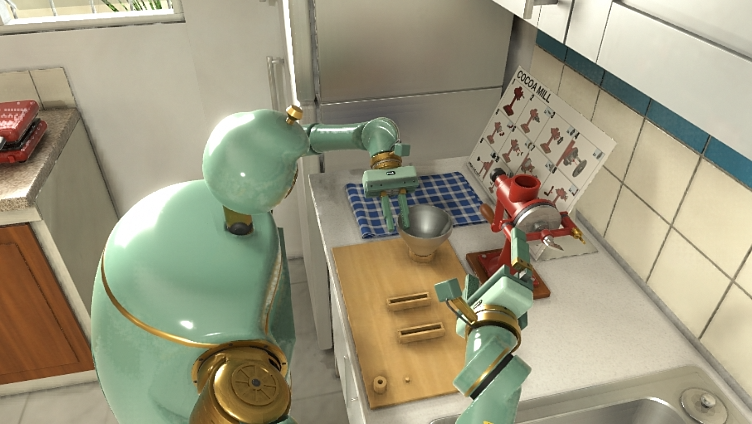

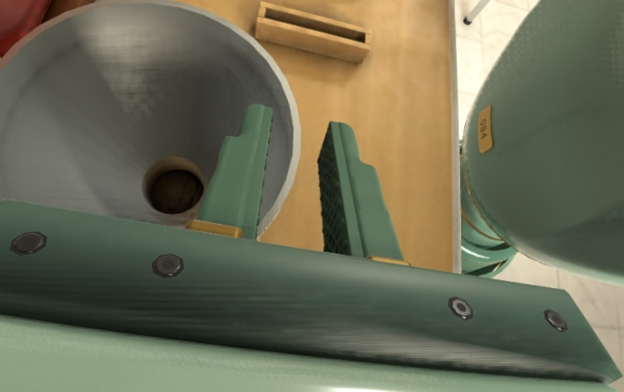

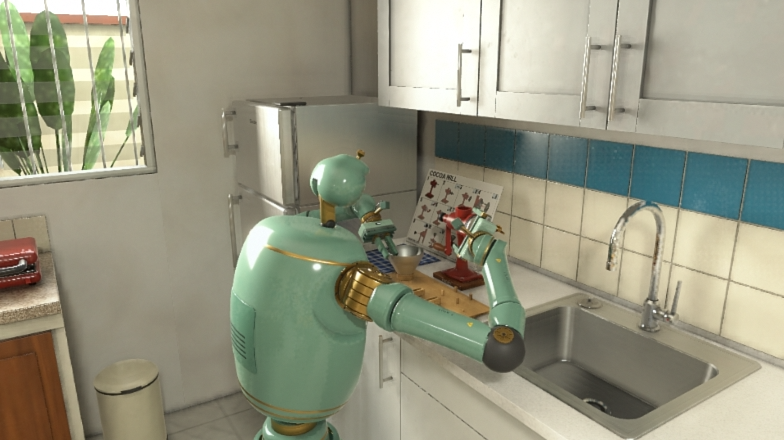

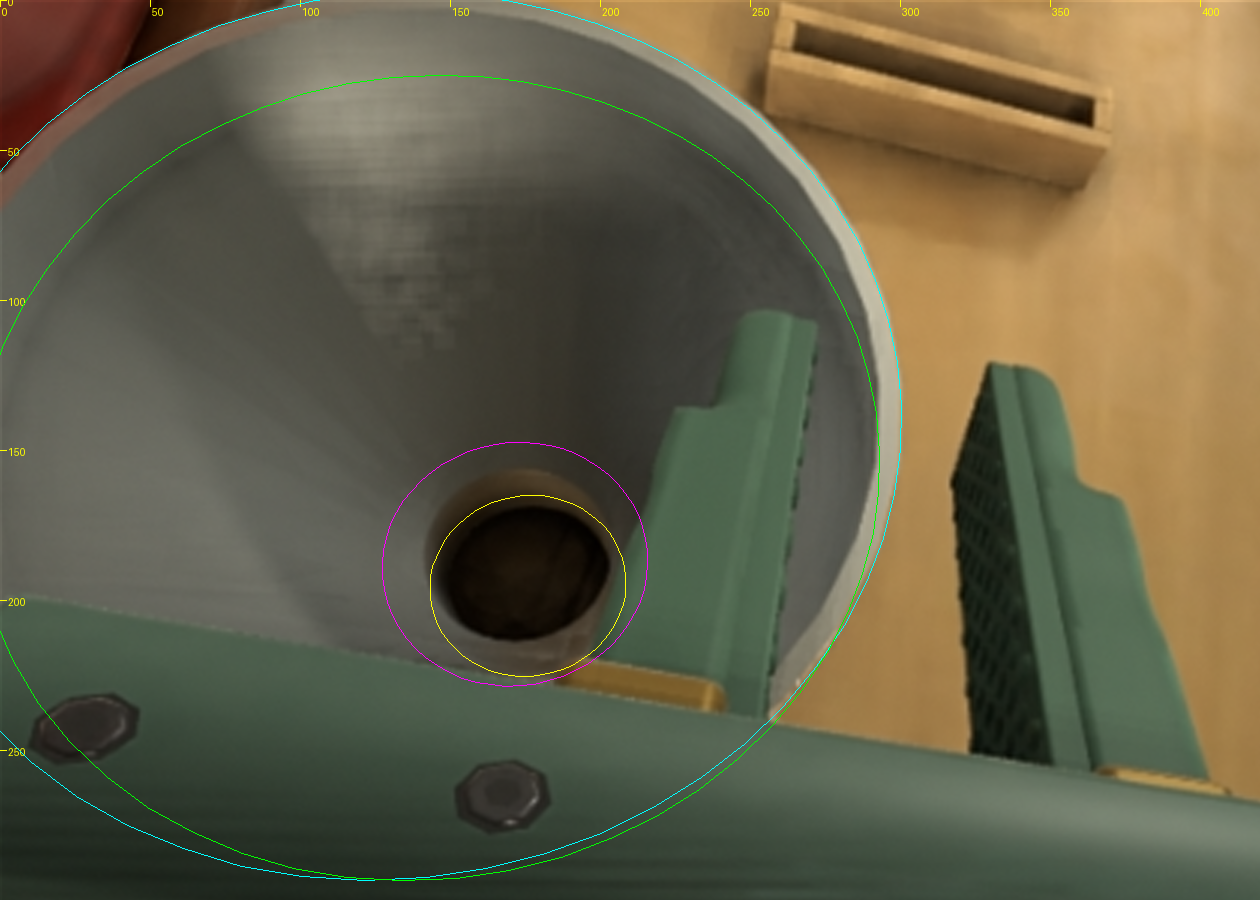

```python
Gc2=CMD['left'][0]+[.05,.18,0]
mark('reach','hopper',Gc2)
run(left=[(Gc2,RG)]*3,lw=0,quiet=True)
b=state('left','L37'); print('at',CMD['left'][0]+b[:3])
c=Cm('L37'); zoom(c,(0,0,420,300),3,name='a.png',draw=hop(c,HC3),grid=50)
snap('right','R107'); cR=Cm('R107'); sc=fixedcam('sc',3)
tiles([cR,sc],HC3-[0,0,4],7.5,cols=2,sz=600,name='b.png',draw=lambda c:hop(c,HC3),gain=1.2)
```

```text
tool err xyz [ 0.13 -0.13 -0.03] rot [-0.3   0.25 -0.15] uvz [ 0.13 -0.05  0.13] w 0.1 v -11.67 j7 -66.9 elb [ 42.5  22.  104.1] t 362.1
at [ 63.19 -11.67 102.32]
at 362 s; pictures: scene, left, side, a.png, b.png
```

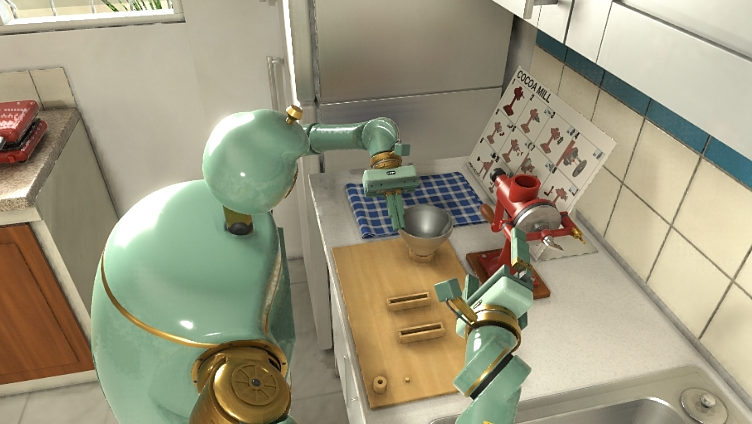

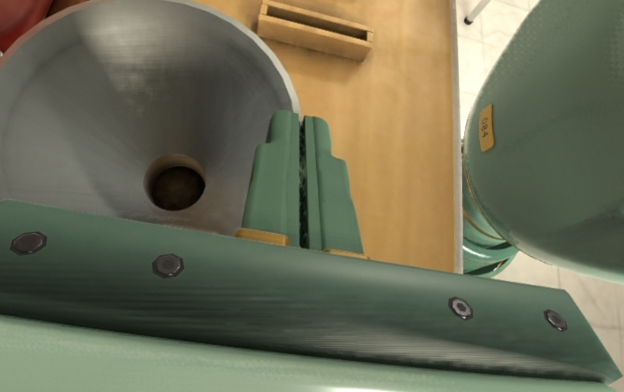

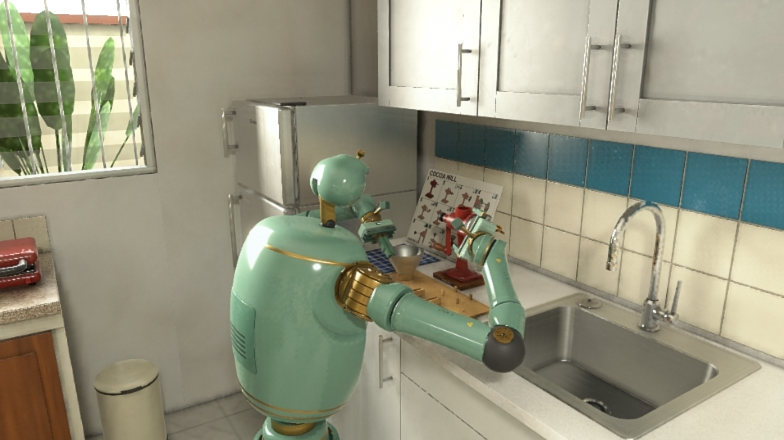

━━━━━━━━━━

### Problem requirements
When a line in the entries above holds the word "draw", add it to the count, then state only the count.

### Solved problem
2